Gespeichert wurden die Tagesbefehle unter einem geheimen Zugangscode im Nato-internen Computersystem Chronos. Laut Pentagon-Untersuchungsbericht gelangte Belgrad nicht durch Computerhacker von außen an die Informationen, sondern durch eine menschliche Quelle innerhalb der Nato. Der Bericht enthält keine Information oder auch nur Spekulationen über die Identität des Spions. In der Allianz hatten in den ersten beiden Kriegswochen noch 600 Personen Zugangsberechtigung zu den geheimen Tagesbefehlen – vornehmlich militärisches Personal im Nato-Hauptquartier und in den Hauptstädten der 19 Mitglieder der Allianz. Zu diesen 600 Personen gehörte auch der US-Luftwaffenoffizier. Als sich der Verdacht auf einen Maulwurf in der Nato verstärkte, wurde die Liste der zugangsberechtigten Personen nach der zweiten Kriegswoche auf Drängen des US-Oberkommandos der Allianz von 600 auf 100 gekürzt. Danach gab es keine Fälle von Geheimnisverrat mehr. Der US-Offizier gehörte nach eigenen Angaben nicht mehr zu den 100 Zugangsberechtigten. Während hohe Pentagon-Vertreter den geheimen Untersuchungsreport bestätigten, dementierte Nato-Sprecher Jamie Shea gestern die Berichte des Guardian und der BBC energisch. Ihm sei nichts über eine US-Untersuchung bekannt. Nach „allgemeinem Menschenverstand“, könne es „in den Reihen der Allianz kein Leck geben“, betonte der Nato-Sprecher. „Shea ist entweder selber nicht informiert, oder er lügt genauso wie schon während des Nato-Luftkrieges“, kommentierte der Spion gegenüber der taz das Dementi des Sprechers der Allianz.

„Ich weiß, wir haben einen Spion“

Für diese Version sprechen auch diverse Äußerungen von Sheas höchstem Vorgesetzten, Nato-Oberbefehlshaber General Wesley Clark. „Ich weiß, dass wir hier einen Spion haben. Ich will ihn finden“, hatte Clark nach Aussage eine hohen Nato-Vertreters in den ersten Kriegswochen in interner Runde im Brüsseler Hauptquartier erklärt. Gegenüber der BBC reagierte Clark jetzt zwar auf die Frage, ob er damals geglaubt habe, es gebe einen Spion „im Nato-Hauptquartier“, mit der Feststellung „Absolut nicht.“ Doch auf die Nachfrage nach einem Spion „in der Nato“ (ein Begriff, der zumindest die Verteidigungsministerien und Militärs der 19 Mitgliedsstaaten einschließt) anwortete Clark lediglich: „Ich denke, nicht.“ Zugleich bestätigte er aber die Beschränkung der Zugangsberechtigung zu den Nato-Tagesbefehlen nach den ersten beiden Kriegswochen.

Die britischen Medien legten in ihren gestrigen Berichten die Vermutung nahe, bei dem Spion habe es sich um einen westeuropäischen Nato-Offizier gehandelt.
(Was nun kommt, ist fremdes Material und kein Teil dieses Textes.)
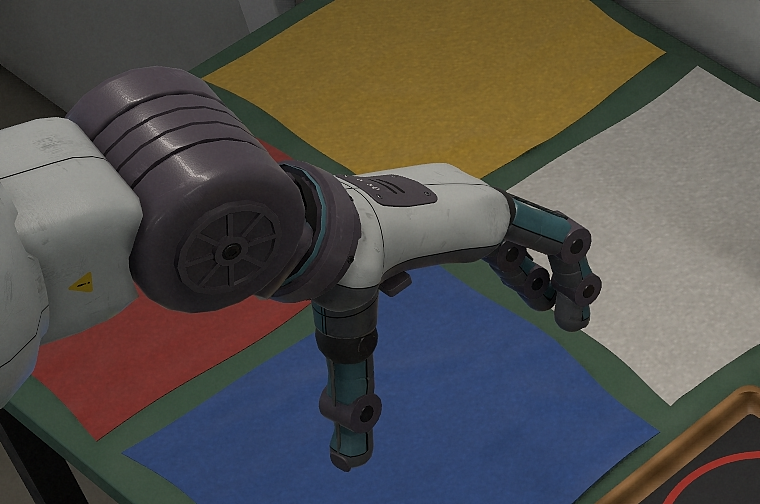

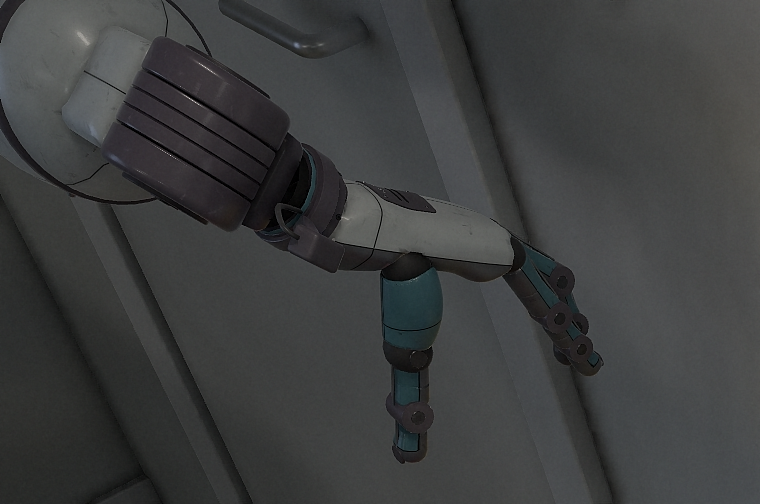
Der Guardian erinnert an den französischen Offizier Pierre-Henri Bunel, der nach eigenem Eingeständnis im Oktober 1998 Details der damaligen Nato-Zielplanungen für einen Luftkrieg gegen Jugoslawien an Belgrads Diplomaten in Brüssel weitergeben hatte. Weiterhin verweist die Zeitung darauf, dass während des Krieges nur die zwei Nato-Staaten Griechenland und Italien diplomatische Vertreter in Belgrad belassen hatten. BBC-Korrespondenten glauben, der Pentagon-Bericht über den Spion in der Nato werde zu neuen Vorwürfen Washingtons führen, die europäischen Nato-Partner unternähmen nicht nur zu wenig militärische Anstrengungen, sondern seien darüber hinaus auch noch unzuverlässig und ein Sicherheitsrisiko. Mit diesen „irreführenden Spekulationen und Schlussfolgerungen“ begründete der US-Luftwaffenoffizier gegenüber der taz sein Einverständnis, jetzt seine Nationalität und die Motive für den Verrat öffentlich zu machen.